On the loop back to Falmouth, Delroy pulls off at Bumper Lawn for jerk chicken, jerk pork, festival dumplings, and rice and peas that Tameika calls "country style, no fancy food".
I return to the ship on a natural high.
www.royalcaribbean.com.au
Qantas flies daily from Sydney to Fort Lauderdale (via Dallas) and Melbourne to Fort Lauderdale (via Los Angeles). Phone 131313, see www.qantas.com.au.
Oasis of the Seas sails seven-night Western Caribbean cruises every fortnight departing Fort Lauderdale (Florida, US) year round.
Established in the mid-1700s, this sugar plantation eventually expanded into a village to house former workers after emancipation. A tour of Good Hope is a great way to learn about Jamaica's colonial history, walking through the renovated Great House and visiting the onsite pottery workshop before a barbecue lunch.

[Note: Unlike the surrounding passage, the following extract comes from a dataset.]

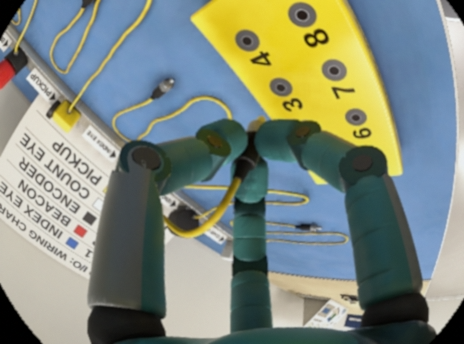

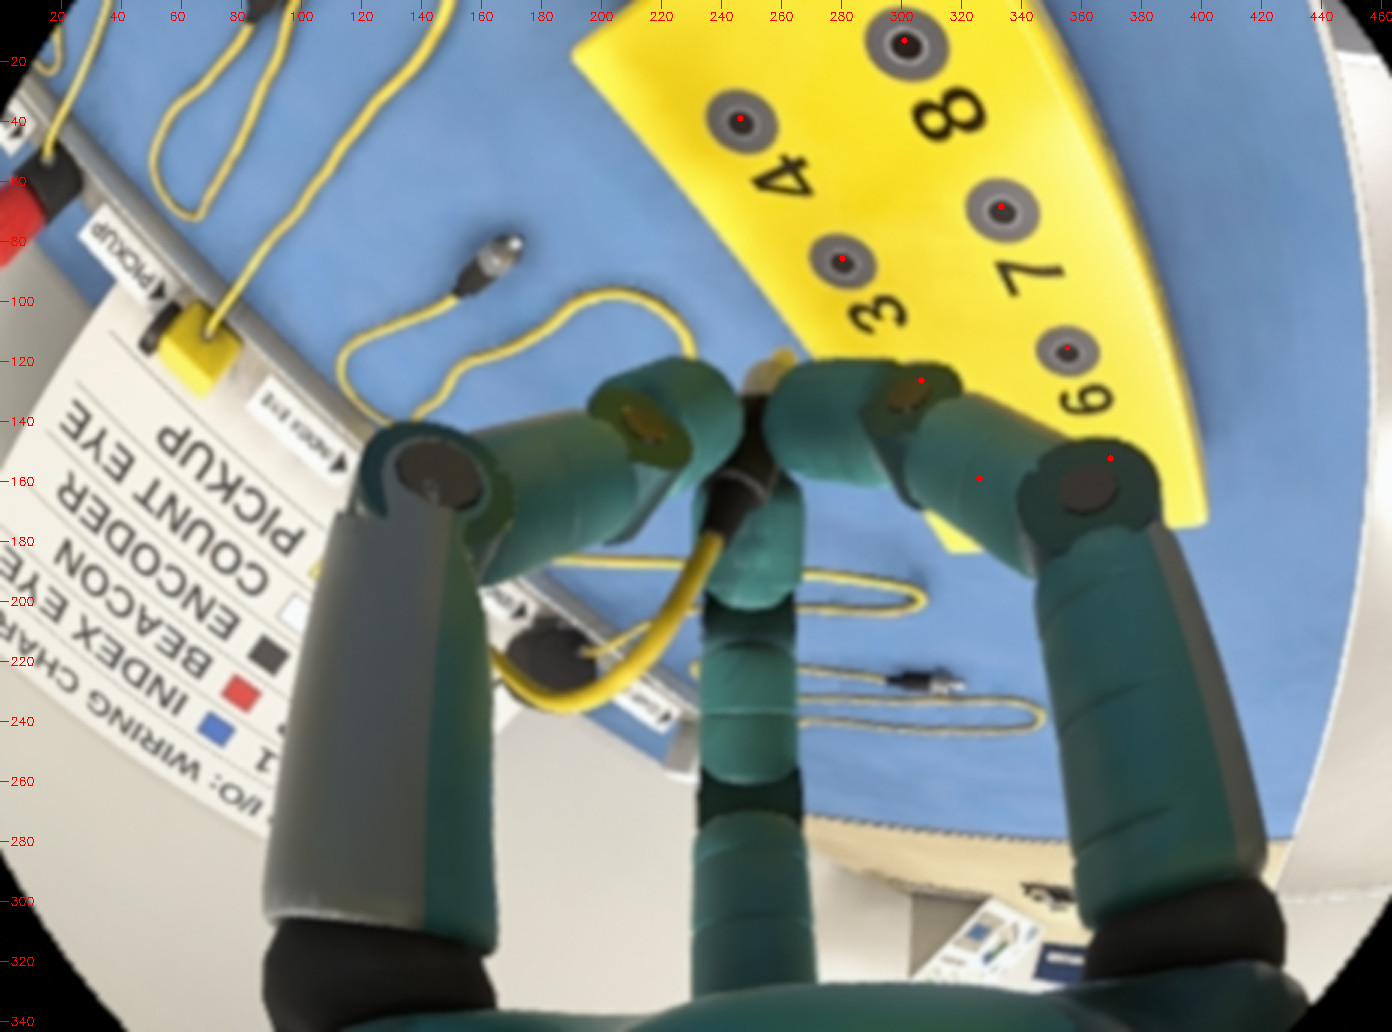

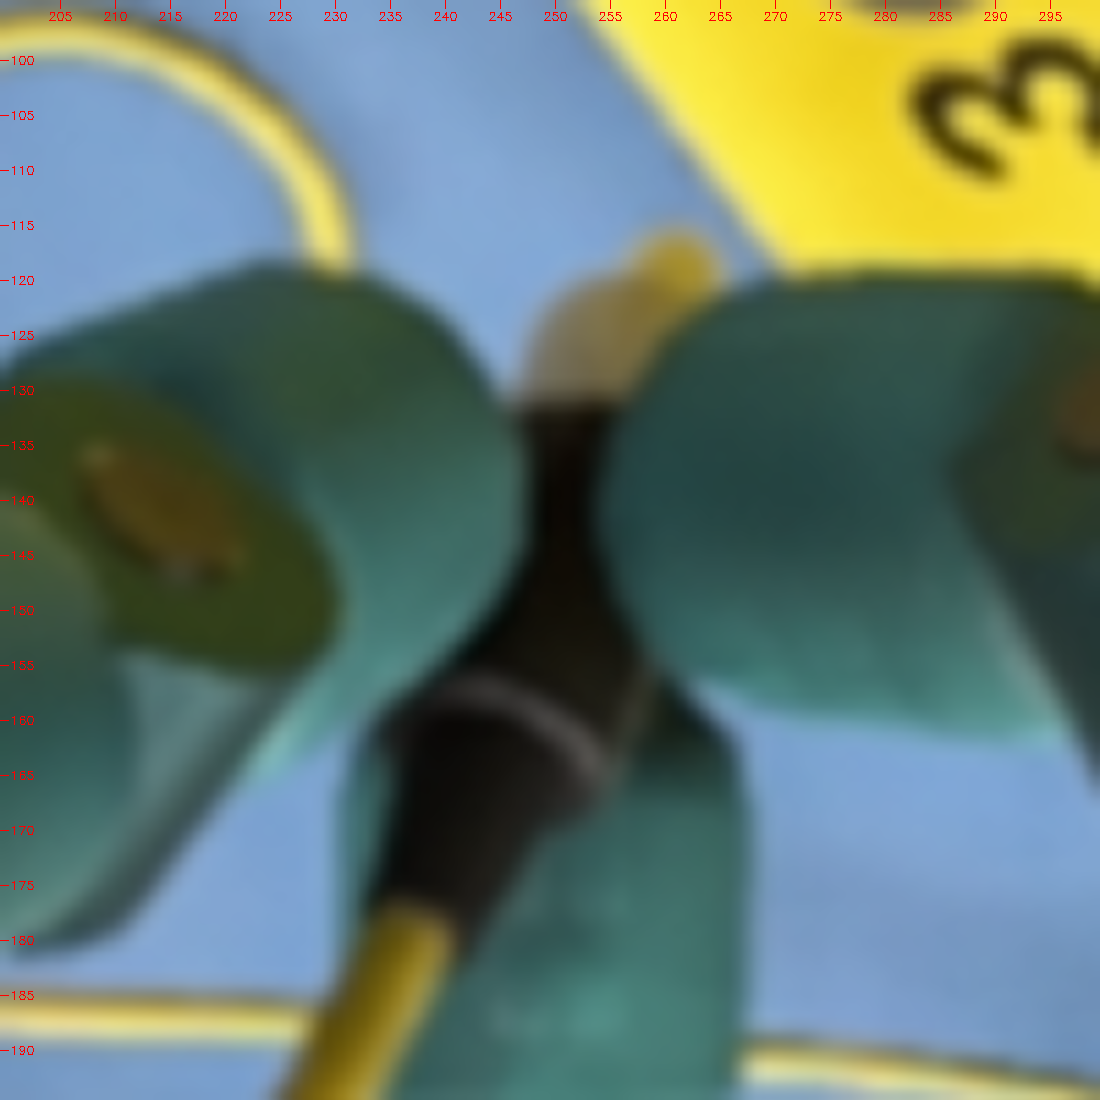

After a wander through Miss Martha's Herb Garden, take a load off while a local guide steers you down the river for five kilometres through the lush Jamaican landscape on a 10-metre bamboo raft. Chuck Norris and Queen Elizabeth II have apparently also done this.
These natural seaside cascades in Ocho Rios are the site of an historic battle between the Spanish and the British in 1657, as well as a super popular local swimming spot.Walk with your guide to the top of the 180-metre falls for the best ocean view or just loll in one of the lagoons.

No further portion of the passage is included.